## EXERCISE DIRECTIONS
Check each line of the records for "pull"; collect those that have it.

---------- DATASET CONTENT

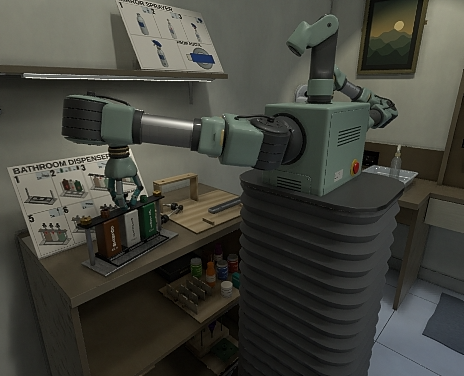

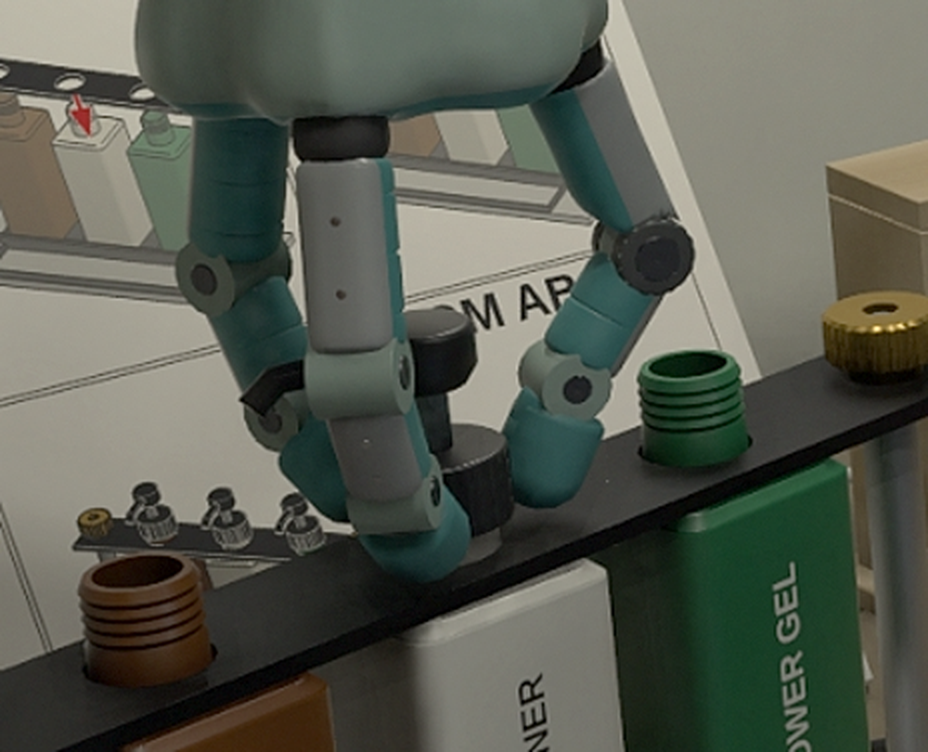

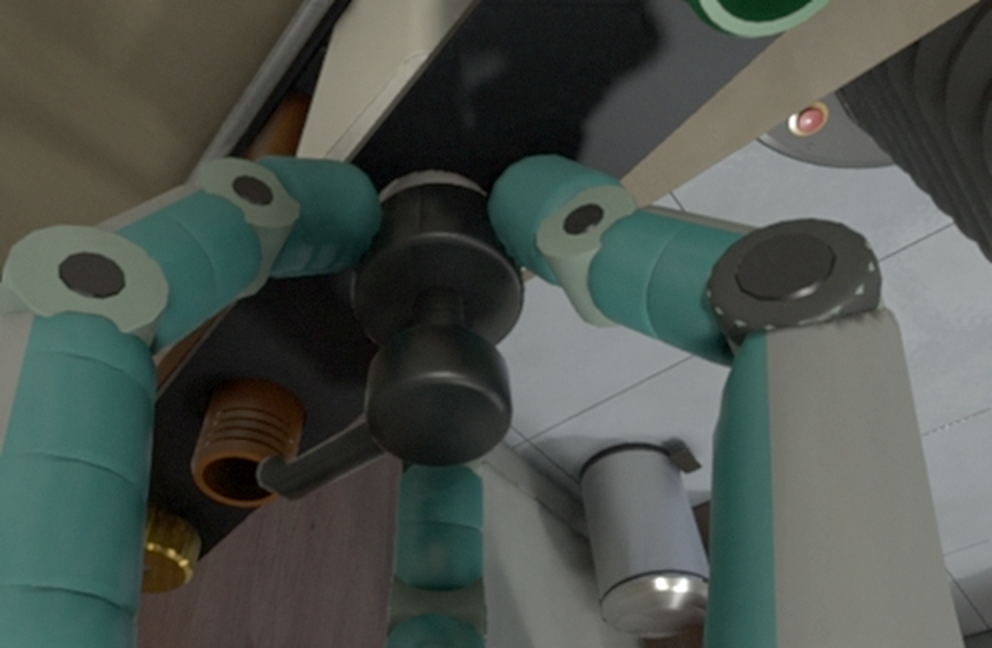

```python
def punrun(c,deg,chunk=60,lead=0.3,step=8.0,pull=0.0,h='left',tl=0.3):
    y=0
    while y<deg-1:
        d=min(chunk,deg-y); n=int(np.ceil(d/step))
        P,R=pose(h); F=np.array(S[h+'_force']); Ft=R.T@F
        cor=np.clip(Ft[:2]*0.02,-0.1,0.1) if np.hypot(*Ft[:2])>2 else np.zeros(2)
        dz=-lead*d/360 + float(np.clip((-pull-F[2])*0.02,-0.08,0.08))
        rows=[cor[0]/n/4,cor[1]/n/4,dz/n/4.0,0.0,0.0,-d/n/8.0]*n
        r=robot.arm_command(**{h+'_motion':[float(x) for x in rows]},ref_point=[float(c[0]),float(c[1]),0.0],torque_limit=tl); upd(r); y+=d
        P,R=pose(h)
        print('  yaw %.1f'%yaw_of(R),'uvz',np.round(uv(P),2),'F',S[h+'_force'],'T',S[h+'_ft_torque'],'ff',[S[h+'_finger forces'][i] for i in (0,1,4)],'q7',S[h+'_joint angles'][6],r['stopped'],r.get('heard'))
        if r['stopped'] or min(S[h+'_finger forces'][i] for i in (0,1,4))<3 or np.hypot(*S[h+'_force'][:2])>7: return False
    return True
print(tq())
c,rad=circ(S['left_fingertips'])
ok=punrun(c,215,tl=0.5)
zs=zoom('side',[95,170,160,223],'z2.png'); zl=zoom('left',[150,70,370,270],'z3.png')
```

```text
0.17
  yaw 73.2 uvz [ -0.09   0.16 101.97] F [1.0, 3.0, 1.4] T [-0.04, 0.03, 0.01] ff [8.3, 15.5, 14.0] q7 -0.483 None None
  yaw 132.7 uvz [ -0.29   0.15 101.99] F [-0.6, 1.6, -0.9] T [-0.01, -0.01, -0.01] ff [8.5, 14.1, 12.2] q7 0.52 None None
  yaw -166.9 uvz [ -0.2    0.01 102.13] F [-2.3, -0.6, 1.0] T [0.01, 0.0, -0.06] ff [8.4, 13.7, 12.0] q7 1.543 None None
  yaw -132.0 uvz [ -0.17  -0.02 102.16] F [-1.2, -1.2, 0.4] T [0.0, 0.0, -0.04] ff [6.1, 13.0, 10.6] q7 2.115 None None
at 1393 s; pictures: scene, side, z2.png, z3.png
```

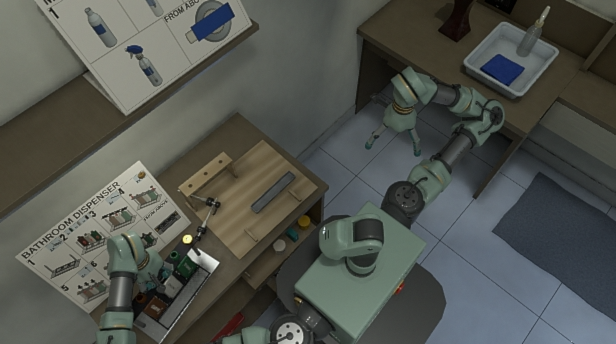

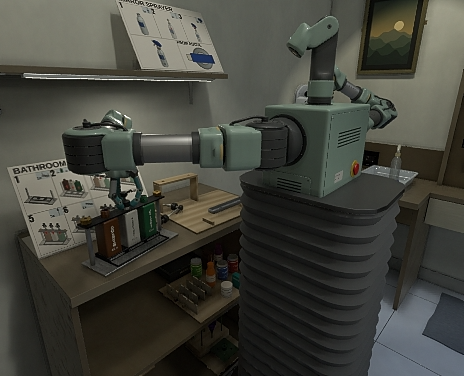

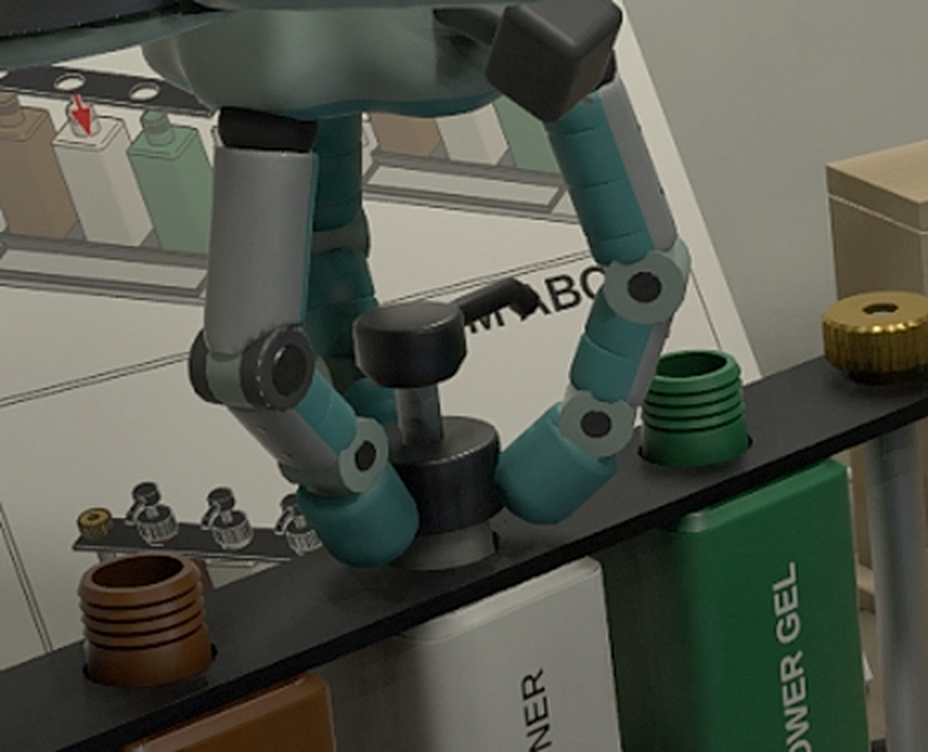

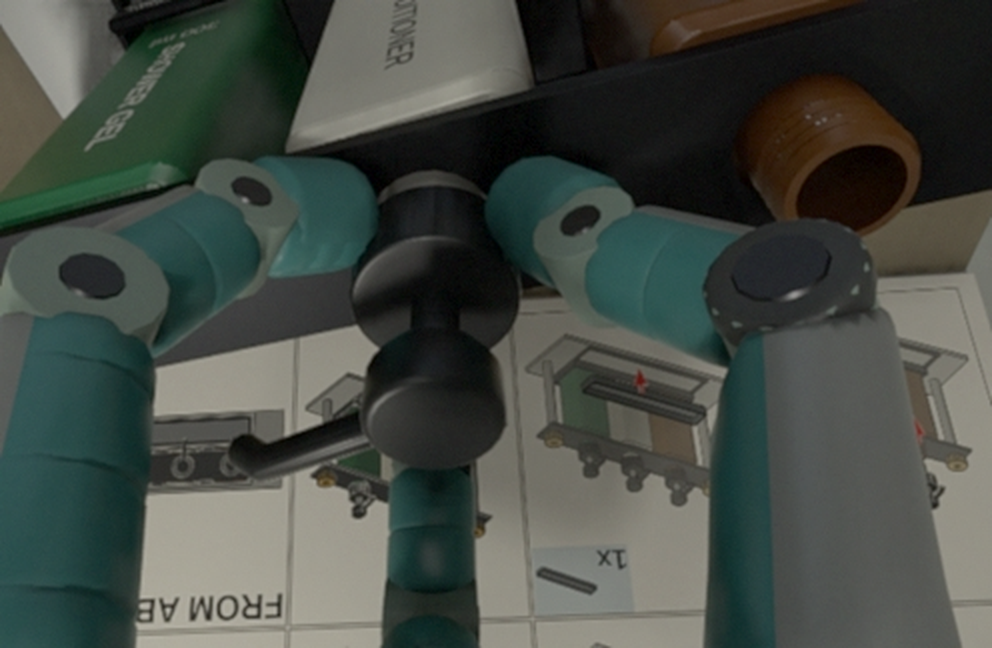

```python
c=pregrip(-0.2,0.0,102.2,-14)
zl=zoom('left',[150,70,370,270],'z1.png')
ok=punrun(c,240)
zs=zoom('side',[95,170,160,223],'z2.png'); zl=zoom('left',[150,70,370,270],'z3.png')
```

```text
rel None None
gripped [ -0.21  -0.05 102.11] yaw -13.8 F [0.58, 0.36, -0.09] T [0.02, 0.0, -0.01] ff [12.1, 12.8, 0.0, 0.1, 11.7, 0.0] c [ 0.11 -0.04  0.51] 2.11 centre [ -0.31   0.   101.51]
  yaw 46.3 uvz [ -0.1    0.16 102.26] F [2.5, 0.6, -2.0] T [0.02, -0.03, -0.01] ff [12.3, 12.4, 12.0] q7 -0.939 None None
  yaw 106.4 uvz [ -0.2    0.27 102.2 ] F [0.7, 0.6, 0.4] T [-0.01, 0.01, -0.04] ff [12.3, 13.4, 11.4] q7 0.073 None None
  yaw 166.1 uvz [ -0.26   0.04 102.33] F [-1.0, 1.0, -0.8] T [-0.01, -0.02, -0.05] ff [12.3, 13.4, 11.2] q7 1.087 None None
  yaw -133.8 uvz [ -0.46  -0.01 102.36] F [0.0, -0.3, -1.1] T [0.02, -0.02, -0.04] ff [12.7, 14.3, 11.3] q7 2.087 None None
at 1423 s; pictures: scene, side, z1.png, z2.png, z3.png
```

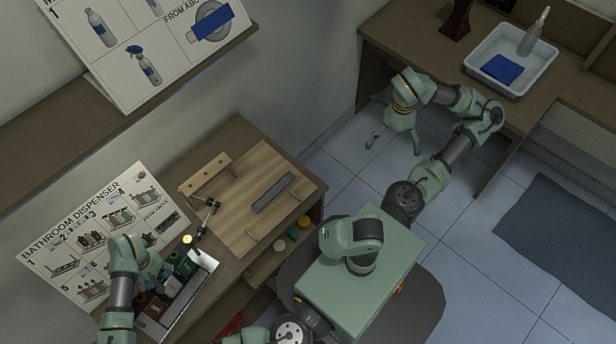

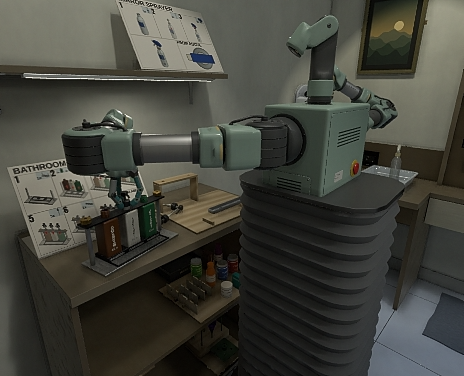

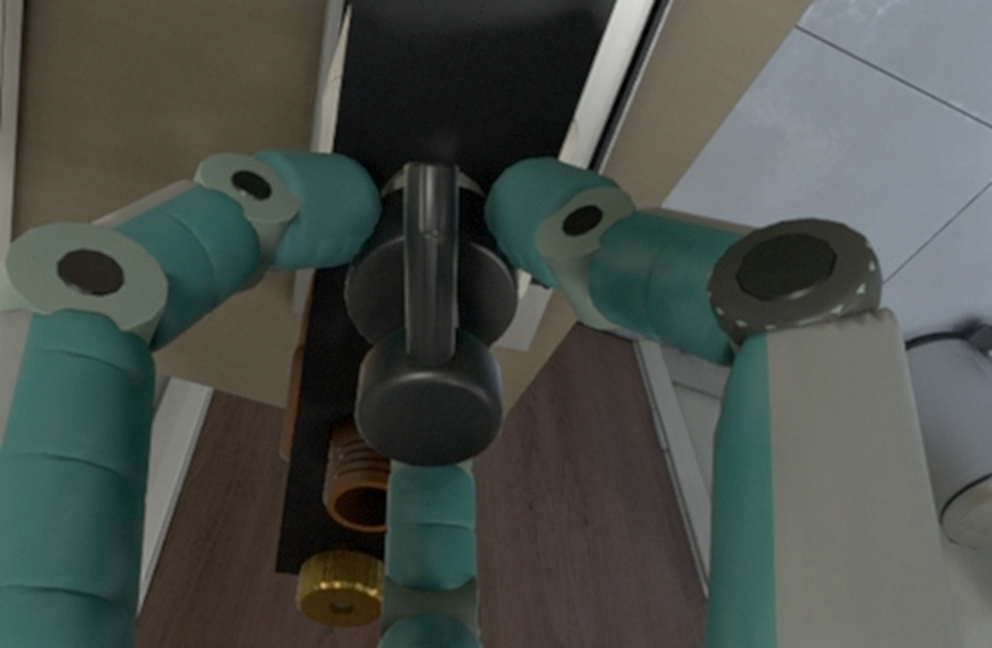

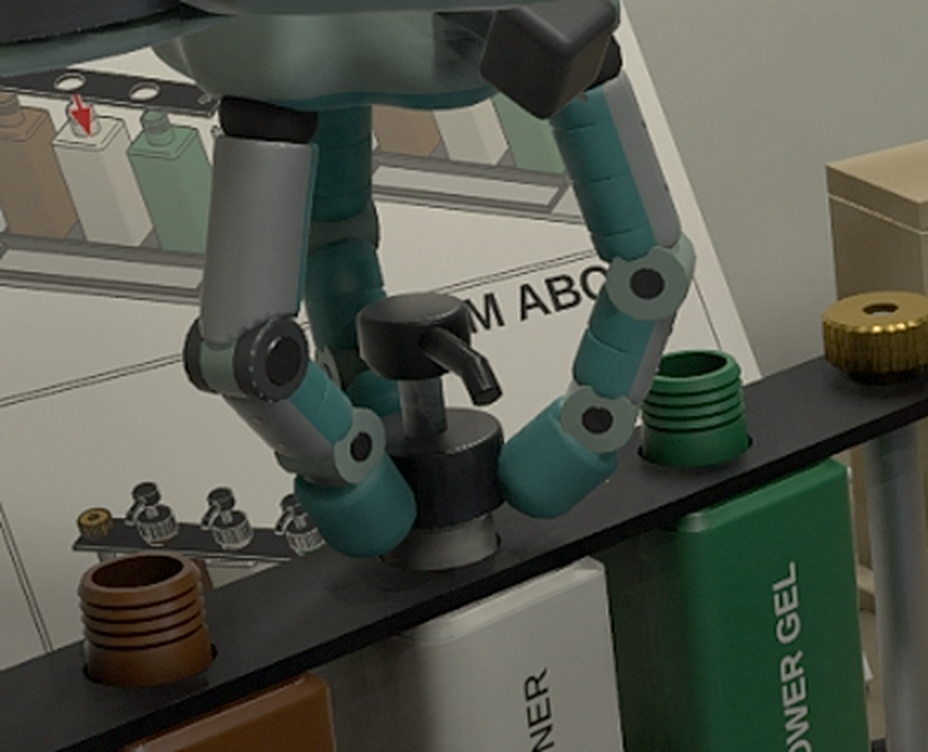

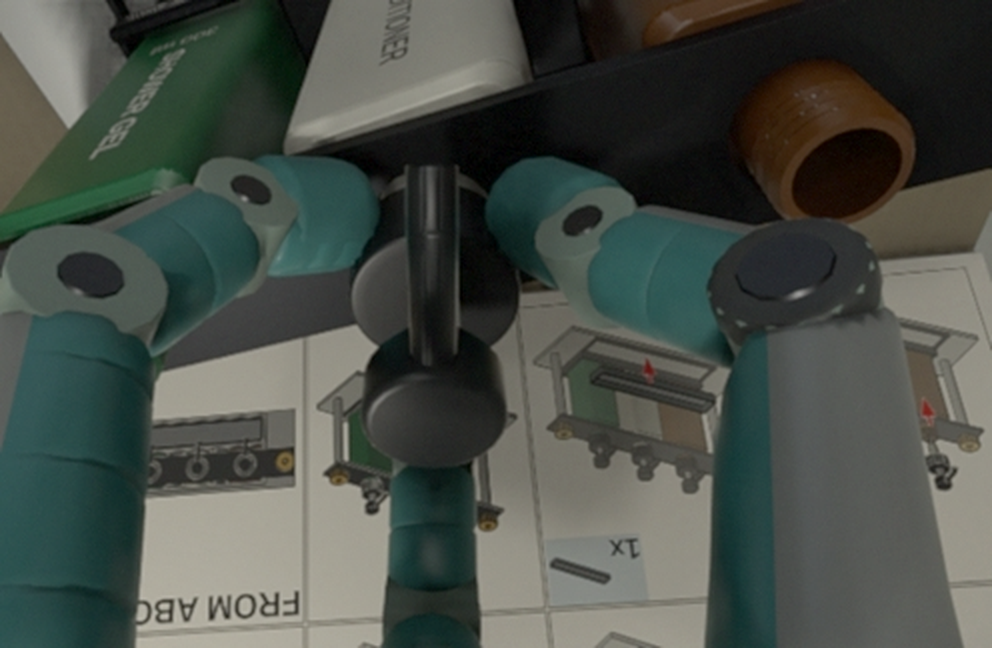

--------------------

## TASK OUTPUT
def punrun(c,deg,chunk=60,lead=0.3,step=8.0,pull=0.0,h='left',tl=0.3):
        dz=-lead*d/360 + float(np.clip((-pull-F[2])*0.02,-0.08,0.08))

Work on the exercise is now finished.